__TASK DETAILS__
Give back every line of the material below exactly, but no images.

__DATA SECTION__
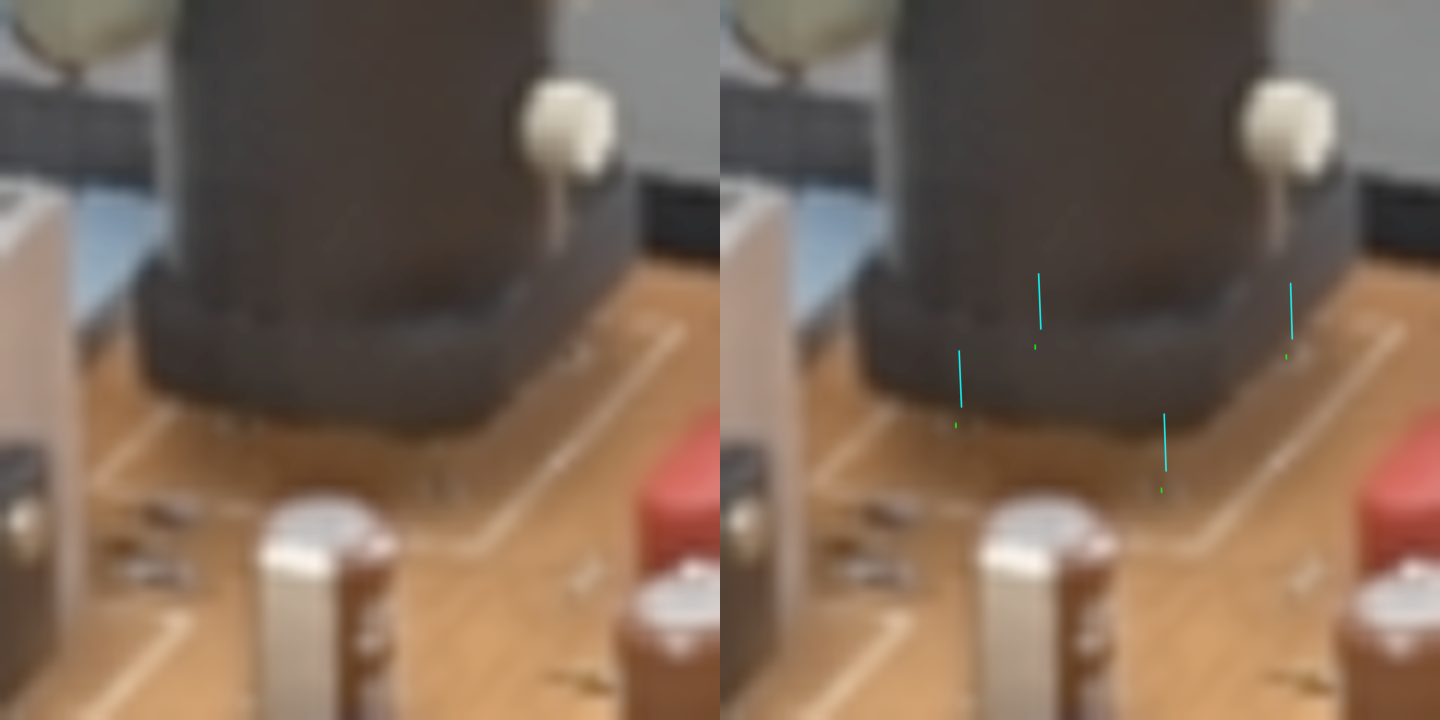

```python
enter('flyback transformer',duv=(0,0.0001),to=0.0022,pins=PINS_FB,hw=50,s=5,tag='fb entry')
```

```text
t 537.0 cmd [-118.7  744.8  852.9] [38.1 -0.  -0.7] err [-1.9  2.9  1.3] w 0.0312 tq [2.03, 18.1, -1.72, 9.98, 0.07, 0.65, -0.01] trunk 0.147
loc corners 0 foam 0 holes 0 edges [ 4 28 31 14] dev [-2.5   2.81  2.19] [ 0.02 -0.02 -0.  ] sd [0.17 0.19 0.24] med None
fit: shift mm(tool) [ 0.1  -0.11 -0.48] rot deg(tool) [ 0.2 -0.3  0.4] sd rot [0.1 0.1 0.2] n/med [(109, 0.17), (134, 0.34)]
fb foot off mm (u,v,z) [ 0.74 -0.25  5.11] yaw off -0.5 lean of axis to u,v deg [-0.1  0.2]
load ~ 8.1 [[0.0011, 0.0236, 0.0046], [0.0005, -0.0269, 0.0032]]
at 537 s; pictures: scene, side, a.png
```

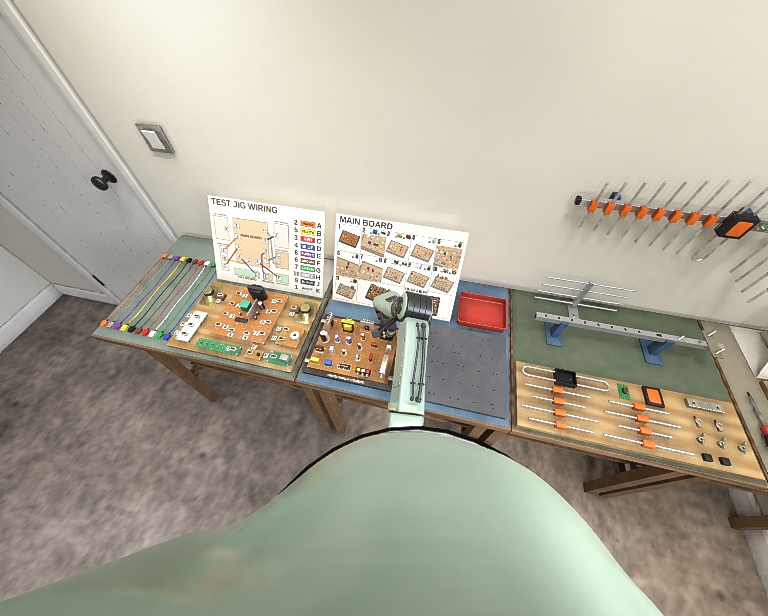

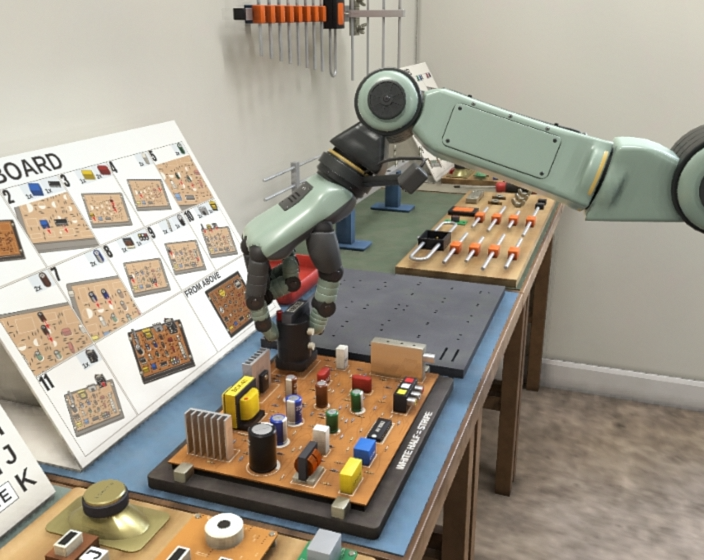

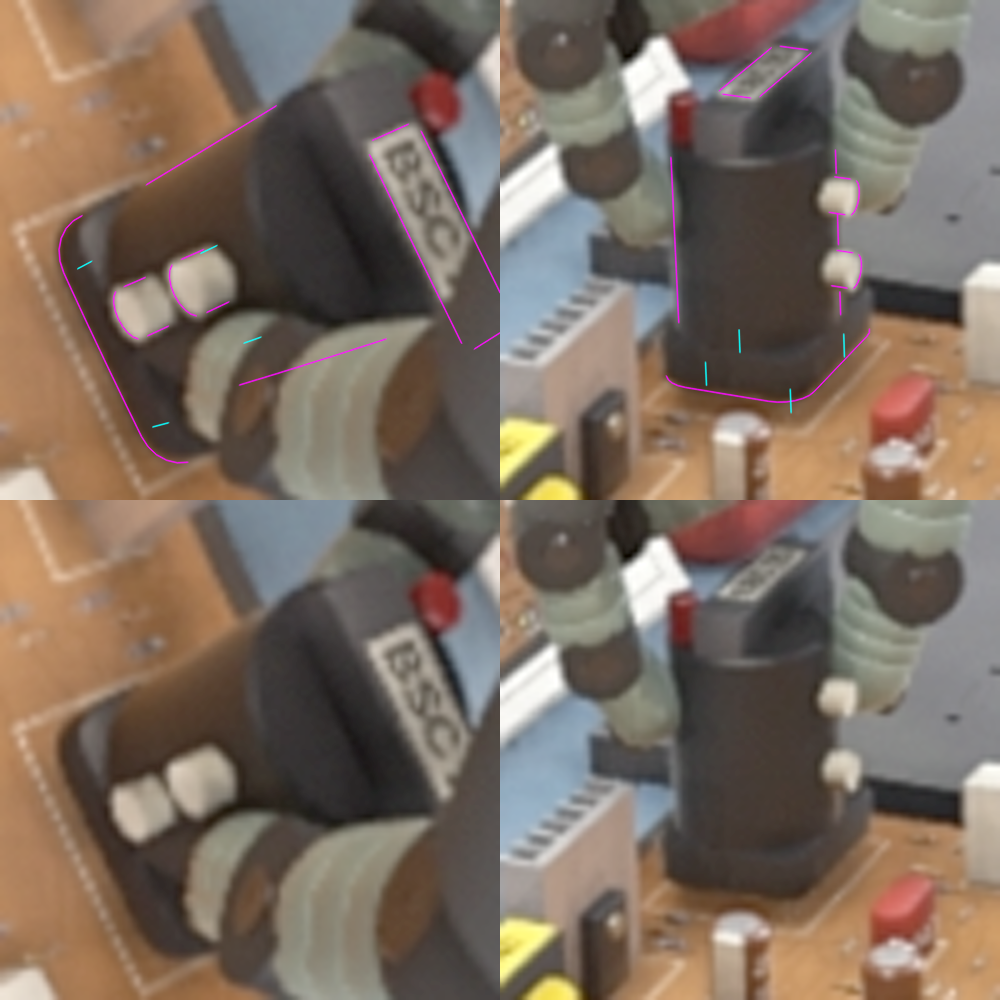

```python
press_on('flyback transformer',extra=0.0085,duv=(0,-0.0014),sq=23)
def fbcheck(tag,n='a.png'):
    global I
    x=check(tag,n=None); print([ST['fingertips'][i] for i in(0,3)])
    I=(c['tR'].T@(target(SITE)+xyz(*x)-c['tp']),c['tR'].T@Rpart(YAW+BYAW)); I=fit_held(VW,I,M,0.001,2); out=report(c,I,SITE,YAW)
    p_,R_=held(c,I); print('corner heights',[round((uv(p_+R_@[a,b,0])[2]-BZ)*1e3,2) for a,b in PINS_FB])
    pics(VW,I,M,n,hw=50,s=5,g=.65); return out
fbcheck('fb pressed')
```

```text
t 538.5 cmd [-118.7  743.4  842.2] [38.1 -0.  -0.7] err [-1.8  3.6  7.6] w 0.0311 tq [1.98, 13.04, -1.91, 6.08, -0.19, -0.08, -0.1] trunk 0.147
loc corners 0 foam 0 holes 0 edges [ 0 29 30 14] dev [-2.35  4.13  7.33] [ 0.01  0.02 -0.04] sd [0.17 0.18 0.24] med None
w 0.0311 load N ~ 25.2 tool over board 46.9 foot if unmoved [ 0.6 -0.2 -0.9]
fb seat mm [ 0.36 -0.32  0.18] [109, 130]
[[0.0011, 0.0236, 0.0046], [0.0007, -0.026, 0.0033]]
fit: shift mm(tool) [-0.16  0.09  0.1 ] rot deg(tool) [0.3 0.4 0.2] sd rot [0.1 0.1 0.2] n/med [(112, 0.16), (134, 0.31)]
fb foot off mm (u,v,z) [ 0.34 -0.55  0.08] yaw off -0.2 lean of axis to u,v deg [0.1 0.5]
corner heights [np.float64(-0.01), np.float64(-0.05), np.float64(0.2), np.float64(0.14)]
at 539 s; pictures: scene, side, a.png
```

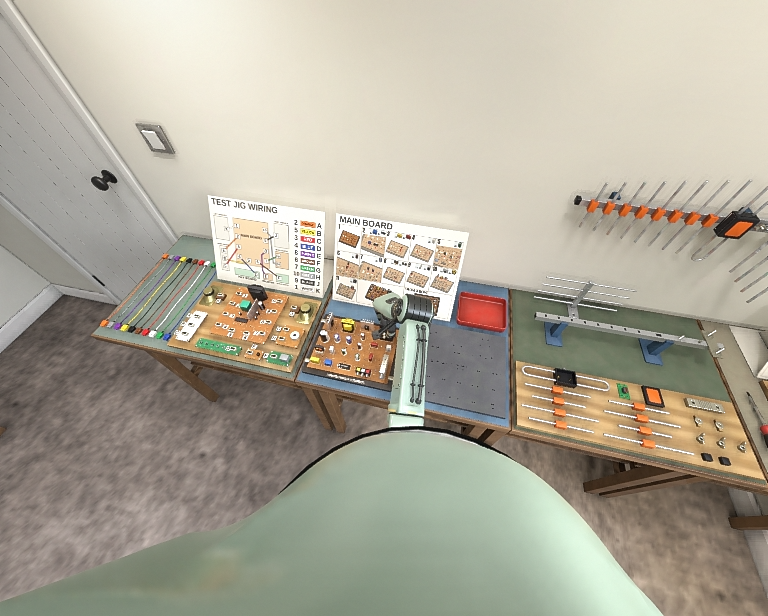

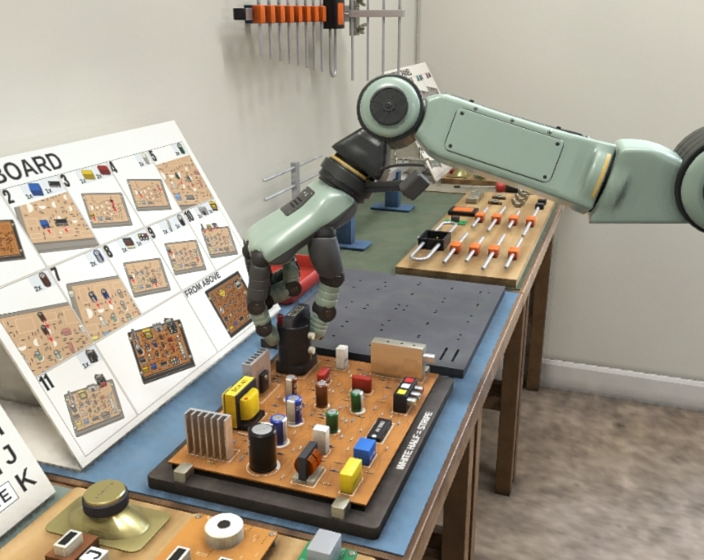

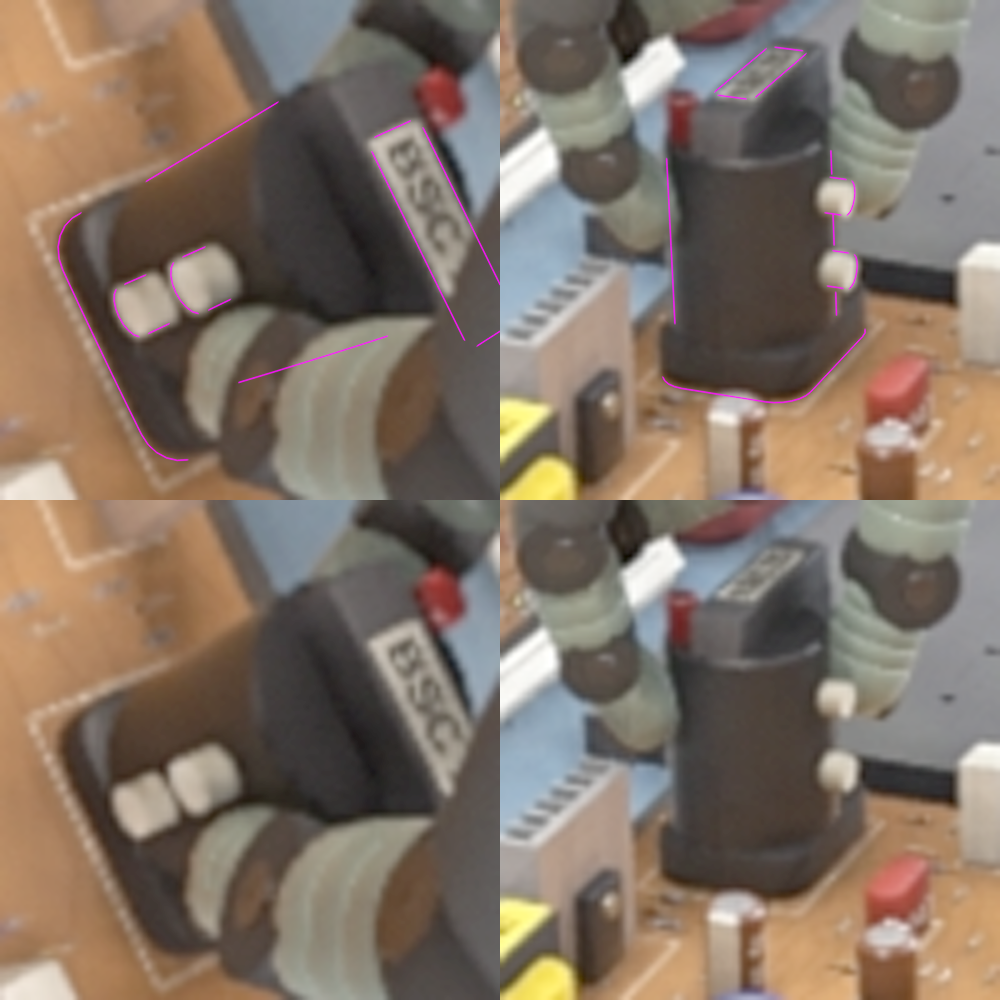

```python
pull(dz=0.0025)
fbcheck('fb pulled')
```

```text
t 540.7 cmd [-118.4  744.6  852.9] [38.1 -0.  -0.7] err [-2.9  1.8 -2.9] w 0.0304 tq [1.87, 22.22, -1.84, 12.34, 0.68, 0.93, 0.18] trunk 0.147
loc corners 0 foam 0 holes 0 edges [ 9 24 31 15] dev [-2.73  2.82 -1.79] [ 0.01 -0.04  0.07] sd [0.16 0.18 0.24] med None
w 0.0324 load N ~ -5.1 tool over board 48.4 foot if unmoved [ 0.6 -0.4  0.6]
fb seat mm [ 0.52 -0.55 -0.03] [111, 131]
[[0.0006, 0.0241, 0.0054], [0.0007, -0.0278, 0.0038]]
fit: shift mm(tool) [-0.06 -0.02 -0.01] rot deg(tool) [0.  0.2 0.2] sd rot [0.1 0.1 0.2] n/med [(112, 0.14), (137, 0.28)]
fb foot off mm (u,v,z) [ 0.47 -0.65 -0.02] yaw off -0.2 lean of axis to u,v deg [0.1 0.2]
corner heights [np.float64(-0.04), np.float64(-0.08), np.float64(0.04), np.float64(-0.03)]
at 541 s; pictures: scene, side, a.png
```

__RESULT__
```python
enter('flyback transformer',duv=(0,0.0001),to=0.0022,pins=PINS_FB,hw=50,s=5,tag='fb entry')
```

```text
t 537.0 cmd [-118.7  744.8  852.9] [38.1 -0.  -0.7] err [-1.9  2.9  1.3] w 0.0312 tq [2.03, 18.1, -1.72, 9.98, 0.07, 0.65, -0.01] trunk 0.147
loc corners 0 foam 0 holes 0 edges [ 4 28 31 14] dev [-2.5   2.81  2.19] [ 0.02 -0.02 -0.  ] sd [0.17 0.19 0.24] med None
fit: shift mm(tool) [ 0.1  -0.11 -0.48] rot deg(tool) [ 0.2 -0.3  0.4] sd rot [0.1 0.1 0.2] n/med [(109, 0.17), (134, 0.34)]
fb foot off mm (u,v,z) [ 0.74 -0.25  5.11] yaw off -0.5 lean of axis to u,v deg [-0.1  0.2]
load ~ 8.1 [[0.0011, 0.0236, 0.0046], [0.0005, -0.0269, 0.0032]]
at 537 s; pictures: scene, side, a.png
```




```python
press_on('flyback transformer',extra=0.0085,duv=(0,-0.0014),sq=23)
def fbcheck(tag,n='a.png'):
    global I
    x=check(tag,n=None); print([ST['fingertips'][i] for i in(0,3)])
    I=(c['tR'].T@(target(SITE)+xyz(*x)-c['tp']),c['tR'].T@Rpart(YAW+BYAW)); I=fit_held(VW,I,M,0.001,2); out=report(c,I,SITE,YAW)
    p_,R_=held(c,I); print('corner heights',[round((uv(p_+R_@[a,b,0])[2]-BZ)*1e3,2) for a,b in PINS_FB])
    pics(VW,I,M,n,hw=50,s=5,g=.65); return out
fbcheck('fb pressed')
```

```text
t 538.5 cmd [-118.7  743.4  842.2] [38.1 -0.  -0.7] err [-1.8  3.6  7.6] w 0.0311 tq [1.98, 13.04, -1.91, 6.08, -0.19, -0.08, -0.1] trunk 0.147
loc corners 0 foam 0 holes 0 edges [ 0 29 30 14] dev [-2.35  4.13  7.33] [ 0.01  0.02 -0.04] sd [0.17 0.18 0.24] med None
w 0.0311 load N ~ 25.2 tool over board 46.9 foot if unmoved [ 0.6 -0.2 -0.9]
fb seat mm [ 0.36 -0.32  0.18] [109, 130]
[[0.0011, 0.0236, 0.0046], [0.0007, -0.026, 0.0033]]
fit: shift mm(tool) [-0.16  0.09  0.1 ] rot deg(tool) [0.3 0.4 0.2] sd rot [0.1 0.1 0.2] n/med [(112, 0.16), (134, 0.31)]
fb foot off mm (u,v,z) [ 0.34 -0.55  0.08] yaw off -0.2 lean of axis to u,v deg [0.1 0.5]
corner heights [np.float64(-0.01), np.float64(-0.05), np.float64(0.2), np.float64(0.14)]
at 539 s; pictures: scene, side, a.png
```




```python
pull(dz=0.0025)
fbcheck('fb pulled')
```

```text
t 540.7 cmd [-118.4  744.6  852.9] [38.1 -0.  -0.7] err [-2.9  1.8 -2.9] w 0.0304 tq [1.87, 22.22, -1.84, 12.34, 0.68, 0.93, 0.18] trunk 0.147
loc corners 0 foam 0 holes 0 edges [ 9 24 31 15] dev [-2.73  2.82 -1.79] [ 0.01 -0.04  0.07] sd [0.16 0.18 0.24] med None
w 0.0324 load N ~ -5.1 tool over board 48.4 foot if unmoved [ 0.6 -0.4  0.6]
fb seat mm [ 0.52 -0.55 -0.03] [111, 131]
[[0.0006, 0.0241, 0.0054], [0.0007, -0.0278, 0.0038]]
fit: shift mm(tool) [-0.06 -0.02 -0.01] rot deg(tool) [0.  0.2 0.2] sd rot [0.1 0.1 0.2] n/med [(112, 0.14), (137, 0.28)]
fb foot off mm (u,v,z) [ 0.47 -0.65 -0.02] yaw off -0.2 lean of axis to u,v deg [0.1 0.2]
corner heights [np.float64(-0.04), np.float64(-0.08), np.float64(0.04), np.float64(-0.03)]
at 541 s; pictures: scene, side, a.png
```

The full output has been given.